And the following demo for the code above:



And this is how you apply the filter effect in SVG using SVG filters. You will find that this effect works in all major browsers.


There is another way ...


There is another, more common way to create a shadow. Instead of creating a black shadow and applying a color to it to make it lighter, you can apply transparency to it, making it translucent and therefore lighter.


In the previous demo, we learned how to apply color to shadows using feFlood , a coloring technique that you will probably find necessary and use often. That's why I thought it needed to be considered. This is also useful to know, because this is the way you want to create a shadow, which, for some reason, will be variegated, for example, instead of black or gray.


To change the transparency of a layer, you can use either the primitive feColorMatrix or feComponentTransfer . I will talk about the primitive feComponentTransfer in more detail in the following articles, so now we use feColorMatrix to reduce the opacity of our shadow.


Primitive feColorMatrix deserves a separate article. At this point, I strongly recommend reading the article by Una Kravet , which will be a great introduction with really good examples.

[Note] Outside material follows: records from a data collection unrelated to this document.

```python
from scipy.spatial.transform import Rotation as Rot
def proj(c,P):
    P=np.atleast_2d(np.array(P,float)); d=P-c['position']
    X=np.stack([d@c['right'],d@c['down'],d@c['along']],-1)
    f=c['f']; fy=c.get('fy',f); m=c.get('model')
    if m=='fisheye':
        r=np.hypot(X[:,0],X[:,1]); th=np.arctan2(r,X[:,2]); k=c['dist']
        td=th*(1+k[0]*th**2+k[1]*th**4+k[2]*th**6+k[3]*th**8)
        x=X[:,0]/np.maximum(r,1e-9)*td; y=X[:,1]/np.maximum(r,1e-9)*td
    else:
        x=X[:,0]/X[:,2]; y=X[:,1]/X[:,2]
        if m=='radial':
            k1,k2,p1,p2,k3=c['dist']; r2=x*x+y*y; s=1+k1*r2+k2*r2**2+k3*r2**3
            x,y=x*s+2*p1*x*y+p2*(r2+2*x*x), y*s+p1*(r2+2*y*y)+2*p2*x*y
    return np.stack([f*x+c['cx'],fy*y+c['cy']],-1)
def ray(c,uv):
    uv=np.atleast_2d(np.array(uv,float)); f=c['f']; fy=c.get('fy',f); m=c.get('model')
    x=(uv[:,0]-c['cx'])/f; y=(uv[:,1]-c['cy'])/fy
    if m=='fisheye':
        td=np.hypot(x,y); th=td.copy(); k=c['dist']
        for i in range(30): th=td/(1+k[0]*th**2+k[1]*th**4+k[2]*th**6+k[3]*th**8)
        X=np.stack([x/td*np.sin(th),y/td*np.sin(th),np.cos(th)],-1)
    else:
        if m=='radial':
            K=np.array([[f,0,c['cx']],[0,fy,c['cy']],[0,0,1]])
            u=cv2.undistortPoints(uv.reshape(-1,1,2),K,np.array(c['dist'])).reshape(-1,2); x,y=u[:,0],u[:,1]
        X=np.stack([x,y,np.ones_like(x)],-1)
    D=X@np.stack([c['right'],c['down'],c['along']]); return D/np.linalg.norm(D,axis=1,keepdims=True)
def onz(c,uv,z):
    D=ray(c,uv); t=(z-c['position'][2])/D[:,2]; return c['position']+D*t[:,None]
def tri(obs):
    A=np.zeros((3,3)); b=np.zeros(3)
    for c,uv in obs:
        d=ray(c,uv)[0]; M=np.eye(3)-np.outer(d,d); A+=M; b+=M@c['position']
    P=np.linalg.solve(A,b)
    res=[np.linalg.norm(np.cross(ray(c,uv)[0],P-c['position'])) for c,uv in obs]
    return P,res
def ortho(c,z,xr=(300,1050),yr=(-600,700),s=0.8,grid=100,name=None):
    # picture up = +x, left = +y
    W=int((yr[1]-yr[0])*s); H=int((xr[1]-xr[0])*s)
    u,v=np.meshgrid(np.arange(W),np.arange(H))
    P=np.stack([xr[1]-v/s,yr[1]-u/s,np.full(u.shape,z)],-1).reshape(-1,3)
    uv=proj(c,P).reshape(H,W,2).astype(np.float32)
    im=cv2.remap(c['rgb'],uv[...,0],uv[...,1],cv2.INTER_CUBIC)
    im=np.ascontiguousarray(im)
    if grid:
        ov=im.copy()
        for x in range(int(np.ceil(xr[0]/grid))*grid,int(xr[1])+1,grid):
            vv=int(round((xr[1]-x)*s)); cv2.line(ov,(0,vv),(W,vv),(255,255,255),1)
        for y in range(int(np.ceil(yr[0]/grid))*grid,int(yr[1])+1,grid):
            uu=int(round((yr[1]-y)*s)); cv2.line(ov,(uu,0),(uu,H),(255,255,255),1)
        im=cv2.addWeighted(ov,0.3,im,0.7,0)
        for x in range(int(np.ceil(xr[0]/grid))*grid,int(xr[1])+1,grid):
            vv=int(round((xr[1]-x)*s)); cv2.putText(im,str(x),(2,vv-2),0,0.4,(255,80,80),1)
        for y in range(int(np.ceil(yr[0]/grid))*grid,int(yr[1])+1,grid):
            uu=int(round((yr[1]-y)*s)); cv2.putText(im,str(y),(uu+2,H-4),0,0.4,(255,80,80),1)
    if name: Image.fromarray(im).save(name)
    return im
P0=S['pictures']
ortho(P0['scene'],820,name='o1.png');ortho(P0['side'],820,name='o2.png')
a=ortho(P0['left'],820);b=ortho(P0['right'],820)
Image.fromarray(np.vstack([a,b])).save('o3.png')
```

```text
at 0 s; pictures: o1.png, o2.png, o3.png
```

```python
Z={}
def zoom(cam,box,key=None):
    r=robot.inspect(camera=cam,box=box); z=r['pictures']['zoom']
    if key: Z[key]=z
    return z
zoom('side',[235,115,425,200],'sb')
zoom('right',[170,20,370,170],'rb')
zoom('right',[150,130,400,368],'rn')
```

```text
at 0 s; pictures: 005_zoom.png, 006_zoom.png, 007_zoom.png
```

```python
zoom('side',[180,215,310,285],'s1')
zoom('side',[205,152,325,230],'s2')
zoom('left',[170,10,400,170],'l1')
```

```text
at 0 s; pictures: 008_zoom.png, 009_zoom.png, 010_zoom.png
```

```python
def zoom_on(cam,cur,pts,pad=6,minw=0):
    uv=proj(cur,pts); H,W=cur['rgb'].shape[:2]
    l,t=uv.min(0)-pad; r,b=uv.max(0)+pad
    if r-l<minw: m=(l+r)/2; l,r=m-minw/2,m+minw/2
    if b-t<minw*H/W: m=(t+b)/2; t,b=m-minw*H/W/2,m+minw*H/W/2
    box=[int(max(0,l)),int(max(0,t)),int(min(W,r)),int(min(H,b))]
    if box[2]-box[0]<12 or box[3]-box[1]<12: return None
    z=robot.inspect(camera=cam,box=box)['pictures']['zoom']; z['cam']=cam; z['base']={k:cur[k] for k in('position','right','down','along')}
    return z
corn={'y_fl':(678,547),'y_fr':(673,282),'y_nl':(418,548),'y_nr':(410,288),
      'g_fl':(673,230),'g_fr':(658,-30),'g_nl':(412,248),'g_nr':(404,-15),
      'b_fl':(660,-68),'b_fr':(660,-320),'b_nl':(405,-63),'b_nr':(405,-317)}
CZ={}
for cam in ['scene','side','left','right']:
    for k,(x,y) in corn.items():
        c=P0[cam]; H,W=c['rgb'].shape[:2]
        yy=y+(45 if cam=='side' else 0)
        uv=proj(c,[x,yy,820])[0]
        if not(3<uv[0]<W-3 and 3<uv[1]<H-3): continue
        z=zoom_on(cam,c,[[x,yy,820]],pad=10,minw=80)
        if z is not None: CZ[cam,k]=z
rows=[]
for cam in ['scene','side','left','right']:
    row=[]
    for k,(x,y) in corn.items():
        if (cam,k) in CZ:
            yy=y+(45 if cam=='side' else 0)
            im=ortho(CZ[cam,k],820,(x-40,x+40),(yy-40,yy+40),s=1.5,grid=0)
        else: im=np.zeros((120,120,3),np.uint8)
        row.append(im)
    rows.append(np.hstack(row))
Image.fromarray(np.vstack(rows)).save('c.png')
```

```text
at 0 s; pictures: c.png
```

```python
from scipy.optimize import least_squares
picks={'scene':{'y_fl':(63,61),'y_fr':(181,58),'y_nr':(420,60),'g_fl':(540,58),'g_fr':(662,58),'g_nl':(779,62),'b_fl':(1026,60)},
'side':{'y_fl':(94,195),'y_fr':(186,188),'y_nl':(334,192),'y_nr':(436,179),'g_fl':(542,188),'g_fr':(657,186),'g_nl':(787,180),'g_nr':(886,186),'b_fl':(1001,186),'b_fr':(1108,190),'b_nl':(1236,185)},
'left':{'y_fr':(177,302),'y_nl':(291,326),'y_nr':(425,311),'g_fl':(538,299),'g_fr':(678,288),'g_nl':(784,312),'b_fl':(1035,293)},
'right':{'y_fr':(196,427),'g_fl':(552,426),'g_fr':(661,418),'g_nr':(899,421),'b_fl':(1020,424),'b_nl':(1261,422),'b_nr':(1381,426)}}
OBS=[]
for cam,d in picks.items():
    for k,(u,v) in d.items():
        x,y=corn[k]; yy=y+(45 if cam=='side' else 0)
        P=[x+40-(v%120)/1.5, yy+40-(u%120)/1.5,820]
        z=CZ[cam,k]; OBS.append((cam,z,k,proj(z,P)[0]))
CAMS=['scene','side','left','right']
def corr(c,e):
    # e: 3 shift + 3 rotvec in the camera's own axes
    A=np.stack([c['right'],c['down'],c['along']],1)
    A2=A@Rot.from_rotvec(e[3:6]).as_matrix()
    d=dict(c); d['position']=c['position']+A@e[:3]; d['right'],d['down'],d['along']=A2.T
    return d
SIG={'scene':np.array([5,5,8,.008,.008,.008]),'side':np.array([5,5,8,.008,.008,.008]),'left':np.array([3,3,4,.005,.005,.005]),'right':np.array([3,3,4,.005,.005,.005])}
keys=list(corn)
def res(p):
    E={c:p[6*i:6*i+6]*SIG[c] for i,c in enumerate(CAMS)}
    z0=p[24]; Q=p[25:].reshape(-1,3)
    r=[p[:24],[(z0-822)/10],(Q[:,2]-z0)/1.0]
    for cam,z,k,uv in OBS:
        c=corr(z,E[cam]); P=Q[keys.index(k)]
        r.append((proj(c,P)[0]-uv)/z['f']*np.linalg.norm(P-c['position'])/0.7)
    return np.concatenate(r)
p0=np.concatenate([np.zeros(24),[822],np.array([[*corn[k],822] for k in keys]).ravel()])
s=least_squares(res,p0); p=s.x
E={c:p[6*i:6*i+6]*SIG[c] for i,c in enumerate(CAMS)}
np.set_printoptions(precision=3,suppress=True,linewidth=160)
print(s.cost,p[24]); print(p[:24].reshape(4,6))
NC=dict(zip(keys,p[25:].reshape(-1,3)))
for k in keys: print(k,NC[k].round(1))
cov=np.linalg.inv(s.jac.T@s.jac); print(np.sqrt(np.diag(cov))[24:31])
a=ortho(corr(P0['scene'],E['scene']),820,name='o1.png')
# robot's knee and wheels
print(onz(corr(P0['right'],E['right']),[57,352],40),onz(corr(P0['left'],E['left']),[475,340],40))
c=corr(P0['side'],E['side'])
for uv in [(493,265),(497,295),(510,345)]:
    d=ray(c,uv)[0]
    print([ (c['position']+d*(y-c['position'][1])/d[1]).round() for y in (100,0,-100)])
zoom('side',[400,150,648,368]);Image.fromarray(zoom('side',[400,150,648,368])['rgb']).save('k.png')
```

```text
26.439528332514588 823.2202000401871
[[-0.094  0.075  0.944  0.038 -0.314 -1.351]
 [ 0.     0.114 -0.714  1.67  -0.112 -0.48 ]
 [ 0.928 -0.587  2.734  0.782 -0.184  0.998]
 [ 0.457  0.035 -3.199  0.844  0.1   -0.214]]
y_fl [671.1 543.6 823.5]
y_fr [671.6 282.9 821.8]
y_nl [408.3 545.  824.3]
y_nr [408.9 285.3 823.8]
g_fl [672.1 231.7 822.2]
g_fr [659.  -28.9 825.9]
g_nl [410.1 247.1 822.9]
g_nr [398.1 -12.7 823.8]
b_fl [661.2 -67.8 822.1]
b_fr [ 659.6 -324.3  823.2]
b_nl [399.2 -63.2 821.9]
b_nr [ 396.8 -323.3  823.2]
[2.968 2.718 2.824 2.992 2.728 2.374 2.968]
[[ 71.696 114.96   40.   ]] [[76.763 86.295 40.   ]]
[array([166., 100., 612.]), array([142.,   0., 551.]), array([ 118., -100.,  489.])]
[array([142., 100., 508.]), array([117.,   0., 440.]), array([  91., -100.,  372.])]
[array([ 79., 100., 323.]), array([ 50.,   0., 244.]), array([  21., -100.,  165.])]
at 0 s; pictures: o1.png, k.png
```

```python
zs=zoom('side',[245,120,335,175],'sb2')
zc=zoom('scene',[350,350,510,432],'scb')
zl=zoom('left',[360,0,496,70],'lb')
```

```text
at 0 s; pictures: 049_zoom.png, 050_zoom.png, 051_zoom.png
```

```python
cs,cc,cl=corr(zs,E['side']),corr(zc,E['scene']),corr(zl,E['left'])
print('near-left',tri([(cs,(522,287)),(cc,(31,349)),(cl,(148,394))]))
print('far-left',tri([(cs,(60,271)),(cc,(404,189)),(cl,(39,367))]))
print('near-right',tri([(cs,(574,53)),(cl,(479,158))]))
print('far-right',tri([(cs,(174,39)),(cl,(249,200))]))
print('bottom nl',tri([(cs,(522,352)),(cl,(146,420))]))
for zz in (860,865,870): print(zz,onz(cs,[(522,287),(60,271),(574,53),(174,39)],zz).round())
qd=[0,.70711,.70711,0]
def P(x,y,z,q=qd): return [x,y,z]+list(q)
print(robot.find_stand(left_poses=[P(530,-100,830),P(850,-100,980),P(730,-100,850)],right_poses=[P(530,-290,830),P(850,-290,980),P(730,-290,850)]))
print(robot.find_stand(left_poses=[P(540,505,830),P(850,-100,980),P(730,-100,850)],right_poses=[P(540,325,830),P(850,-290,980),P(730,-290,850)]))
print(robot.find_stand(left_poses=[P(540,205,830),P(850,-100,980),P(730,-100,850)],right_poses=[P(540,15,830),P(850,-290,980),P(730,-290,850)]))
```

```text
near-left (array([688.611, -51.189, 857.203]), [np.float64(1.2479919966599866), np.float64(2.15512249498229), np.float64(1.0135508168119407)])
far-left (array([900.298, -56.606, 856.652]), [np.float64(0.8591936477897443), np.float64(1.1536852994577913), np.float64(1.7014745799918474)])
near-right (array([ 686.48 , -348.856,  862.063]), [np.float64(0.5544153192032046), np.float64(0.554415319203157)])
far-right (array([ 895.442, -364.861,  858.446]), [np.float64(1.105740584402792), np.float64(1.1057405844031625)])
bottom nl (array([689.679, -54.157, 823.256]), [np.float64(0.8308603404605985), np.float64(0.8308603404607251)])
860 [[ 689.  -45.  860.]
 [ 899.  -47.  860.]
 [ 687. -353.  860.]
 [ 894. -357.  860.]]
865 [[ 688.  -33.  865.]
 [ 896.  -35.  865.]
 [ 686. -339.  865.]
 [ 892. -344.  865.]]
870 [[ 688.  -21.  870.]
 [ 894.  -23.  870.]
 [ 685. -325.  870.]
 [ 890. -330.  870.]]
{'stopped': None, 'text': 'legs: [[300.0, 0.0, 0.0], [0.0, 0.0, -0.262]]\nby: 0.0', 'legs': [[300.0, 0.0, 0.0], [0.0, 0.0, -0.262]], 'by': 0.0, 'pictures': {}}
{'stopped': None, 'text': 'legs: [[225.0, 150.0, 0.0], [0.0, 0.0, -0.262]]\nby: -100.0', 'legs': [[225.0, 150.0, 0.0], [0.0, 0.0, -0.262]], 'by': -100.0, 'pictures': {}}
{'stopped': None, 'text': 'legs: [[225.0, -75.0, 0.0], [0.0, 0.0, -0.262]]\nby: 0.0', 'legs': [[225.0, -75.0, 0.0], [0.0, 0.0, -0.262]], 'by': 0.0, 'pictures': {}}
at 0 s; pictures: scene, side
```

In short, this filter applies a matrix transformation to the R (Red), G (green), B (blue) and A (Alpha) channels of each pixel in the input graphic to produce a result with a new set of colors and Alpha values. In other words, a matrix operation is used to control the colors of the object. The basis of the color matrix is ​​as follows:


<filter id="myFilter">
    <feColorMatrix
      type="matrix"
      values="R 0 0 0 0
              0 G 0 0 0
              0 0 B 0 0
              0 0 0 A 0 "/>
    </feColorMatrix>
</filter>

Once again, I recommend checking Una's article to learn more about its syntax.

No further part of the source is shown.